Dans cet article, je dresse le panorama culturel d’une pratique du tatouage dans un pays, cette fois-ci, le Japon. Cette deuxième partie évoque une évolution complexe du tatouage dans la société nippone, de son apogée à son bannissement, du rituel des natifs à l’Irezumi traditionnel stylisé par les artistes de l’Ukiyo-e et les graveurs du Mokuhanga.
une pratique autochtone
Pendant la période Kofun (300 av. J.-C. — 600 apr. J.-C.), avec une présence majoritaire de l’ethnie wa sur l’archipel du Japon, la marque encrée fut associée à l’archaïsme autochtone, comme avec le sinuye, le large sourire des femmes Aïnous, ou le hajichi, les petits haricots sur les mains des Okinawaïennes. Durant l’ère d’Edo (1603-1868), le shogunat Tokugawa publia à plusieurs reprises des décrets pour empêcher ces rituels dits « barbares ». Cependant, les premiers peuples, ancrés dans leurs coutumes, ne se soucièrent guère de cette législation. Malgré cette aversion des wa, le tatouage devint en vogue auprès des ouvriers et même des riches marchands, au cours du 17e siècle.

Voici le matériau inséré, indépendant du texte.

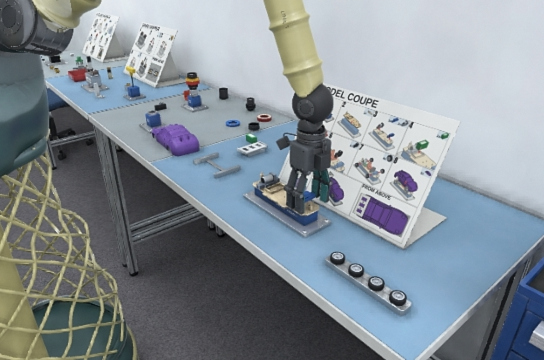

On retrouve une première référence à l’Irezumi dans les quartiers de plaisirs. La courtisane jurait fidélité au client en inscrivant définitivement son nom sur sa peau laiteuse. Outre ce graffiti romantique, un style sophistiqué plus proche de l’Irezumi traditionnel, se propagea dans certains corps de métier comme celui des hikyaku (coursiers) et des tobi (pompiers). Ces personnages folkloriques incarnèrent une esthétique raffinée du tatouage à l’étranger. En studio, ils furent mis en scène pour la création de cartes postales colorisées à la main et diffusées dans le monde entier au début du 19e siècle.